Use of Differentiation to Find Maxima and Minima Points on a Curve

Use of Differentiation to Find Maxima and Minima Points on a Curve

Understanding Maxima and Minima Points

Concepts and Definitions

  • Maxima and Minima are important aspects of differentiation used to define the highest and lowest points on a curve respectively.
  • A maximum point on a curve refers to a point where the curve changes from an increasing to a decreasing gradient.
  • A minimum point on a curve refers to a point where the curve changes from a decreasing to an increasing gradient.

Process of Finding Maxima and Minima

  • To find maxima and minima points, first find the derivative of the function. The derivative will provide the gradient function.
  • Set the derivative equal to zero and solve for x. These x values are critical and could be the x values of points of maxima or minima.
  • To verify whether the points are maximum or minimum, use the second derivative test, if possible.

The Second Derivative Test

  • If the second derivative of a function at a point is negative, then the function reaches a maximum at that point.
  • If the second derivative is positive, the function has a minimum at that point.
  • If the second derivative is zero, the test is inconclusive. Consider using the first derivative test.

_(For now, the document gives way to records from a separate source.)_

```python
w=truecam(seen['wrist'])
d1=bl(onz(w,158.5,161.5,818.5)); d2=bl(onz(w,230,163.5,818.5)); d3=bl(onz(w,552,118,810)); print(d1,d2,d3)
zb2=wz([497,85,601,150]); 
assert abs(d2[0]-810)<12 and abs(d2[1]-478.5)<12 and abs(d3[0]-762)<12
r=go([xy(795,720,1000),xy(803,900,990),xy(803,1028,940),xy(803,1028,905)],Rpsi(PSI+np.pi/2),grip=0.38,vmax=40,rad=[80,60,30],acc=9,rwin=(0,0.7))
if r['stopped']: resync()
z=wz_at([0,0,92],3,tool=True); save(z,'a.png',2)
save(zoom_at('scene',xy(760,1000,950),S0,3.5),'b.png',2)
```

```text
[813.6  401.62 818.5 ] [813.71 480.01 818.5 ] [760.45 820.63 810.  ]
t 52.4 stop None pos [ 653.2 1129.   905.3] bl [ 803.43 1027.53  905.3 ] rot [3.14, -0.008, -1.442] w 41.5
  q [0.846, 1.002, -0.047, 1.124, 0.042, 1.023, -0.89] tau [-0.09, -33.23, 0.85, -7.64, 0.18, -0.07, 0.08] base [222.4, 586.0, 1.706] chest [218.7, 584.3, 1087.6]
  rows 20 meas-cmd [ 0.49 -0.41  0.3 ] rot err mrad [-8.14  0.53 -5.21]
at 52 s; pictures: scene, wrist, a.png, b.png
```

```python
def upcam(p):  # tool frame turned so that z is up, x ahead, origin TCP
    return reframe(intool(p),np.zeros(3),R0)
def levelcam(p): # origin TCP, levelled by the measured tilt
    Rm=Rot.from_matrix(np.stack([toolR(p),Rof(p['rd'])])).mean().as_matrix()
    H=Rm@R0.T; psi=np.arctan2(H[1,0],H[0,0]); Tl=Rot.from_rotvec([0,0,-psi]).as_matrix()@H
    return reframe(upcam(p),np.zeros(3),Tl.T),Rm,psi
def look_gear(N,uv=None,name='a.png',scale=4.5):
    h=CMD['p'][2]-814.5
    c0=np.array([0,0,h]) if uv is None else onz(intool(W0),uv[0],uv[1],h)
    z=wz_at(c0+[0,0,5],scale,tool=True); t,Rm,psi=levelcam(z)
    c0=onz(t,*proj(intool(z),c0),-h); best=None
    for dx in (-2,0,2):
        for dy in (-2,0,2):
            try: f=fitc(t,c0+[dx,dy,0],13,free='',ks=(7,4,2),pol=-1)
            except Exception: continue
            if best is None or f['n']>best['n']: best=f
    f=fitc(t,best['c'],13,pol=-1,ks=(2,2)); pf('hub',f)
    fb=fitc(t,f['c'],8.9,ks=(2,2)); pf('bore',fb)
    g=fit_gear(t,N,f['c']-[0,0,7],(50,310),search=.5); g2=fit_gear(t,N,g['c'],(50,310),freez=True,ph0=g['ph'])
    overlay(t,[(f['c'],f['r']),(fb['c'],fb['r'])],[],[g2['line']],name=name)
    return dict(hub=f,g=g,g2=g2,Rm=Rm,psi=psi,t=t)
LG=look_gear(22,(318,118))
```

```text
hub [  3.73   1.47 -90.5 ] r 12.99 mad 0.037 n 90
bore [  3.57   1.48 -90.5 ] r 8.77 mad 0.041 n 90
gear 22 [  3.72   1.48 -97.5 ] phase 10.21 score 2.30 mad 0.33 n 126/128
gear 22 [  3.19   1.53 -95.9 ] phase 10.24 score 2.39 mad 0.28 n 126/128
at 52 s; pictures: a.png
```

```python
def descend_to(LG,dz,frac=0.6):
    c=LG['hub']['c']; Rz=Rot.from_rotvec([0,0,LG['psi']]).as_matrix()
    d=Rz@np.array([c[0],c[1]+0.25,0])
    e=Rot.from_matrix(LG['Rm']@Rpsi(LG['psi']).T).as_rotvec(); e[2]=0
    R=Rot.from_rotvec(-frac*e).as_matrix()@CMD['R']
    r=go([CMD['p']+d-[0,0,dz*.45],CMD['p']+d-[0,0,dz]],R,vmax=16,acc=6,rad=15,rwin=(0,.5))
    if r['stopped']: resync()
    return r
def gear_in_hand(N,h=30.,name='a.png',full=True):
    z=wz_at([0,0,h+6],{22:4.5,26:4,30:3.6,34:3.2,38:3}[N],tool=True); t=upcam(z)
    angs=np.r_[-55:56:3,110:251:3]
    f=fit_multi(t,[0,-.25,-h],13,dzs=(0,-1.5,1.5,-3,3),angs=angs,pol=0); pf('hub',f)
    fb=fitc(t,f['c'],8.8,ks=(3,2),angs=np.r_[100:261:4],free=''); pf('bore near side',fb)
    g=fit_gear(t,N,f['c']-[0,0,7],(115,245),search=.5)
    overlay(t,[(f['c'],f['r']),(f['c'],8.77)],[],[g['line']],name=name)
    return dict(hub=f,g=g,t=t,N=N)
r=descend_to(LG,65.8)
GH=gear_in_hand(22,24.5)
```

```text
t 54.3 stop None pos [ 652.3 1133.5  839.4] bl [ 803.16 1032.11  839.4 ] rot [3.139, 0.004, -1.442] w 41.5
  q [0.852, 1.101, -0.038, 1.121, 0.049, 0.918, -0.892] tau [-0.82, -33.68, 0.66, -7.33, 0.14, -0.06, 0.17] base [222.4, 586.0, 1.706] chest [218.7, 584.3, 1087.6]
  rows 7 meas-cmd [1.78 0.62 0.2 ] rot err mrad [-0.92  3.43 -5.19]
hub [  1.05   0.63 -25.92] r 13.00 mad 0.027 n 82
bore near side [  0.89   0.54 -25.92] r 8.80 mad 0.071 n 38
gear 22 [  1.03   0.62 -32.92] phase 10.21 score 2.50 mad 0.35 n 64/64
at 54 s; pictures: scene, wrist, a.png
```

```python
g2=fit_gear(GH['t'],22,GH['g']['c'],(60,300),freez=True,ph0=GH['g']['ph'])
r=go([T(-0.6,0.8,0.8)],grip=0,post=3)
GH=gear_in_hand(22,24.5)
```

Applications of Maxima and Minima

  • Maxima and minima have practical applications in various fields such as economics, physics, engineering, and more.
  • They help in understanding the points of maximum profit, minimum cost, maximum efficiency, etc.

Additional Points

  • Be aware of the fact that maximum and minimum points can also occur on the endpoints of a function’s domain.
  • Not all turning points will be maximum or minimum. Points where a function changes direction but doesn’t achieve a local maximum or minimum are called points of inflexion.

Remember, practise is crucial in mastering the method for finding maxima and minima using differentiation. Recurring practise of several types of questions will build confidence in this area.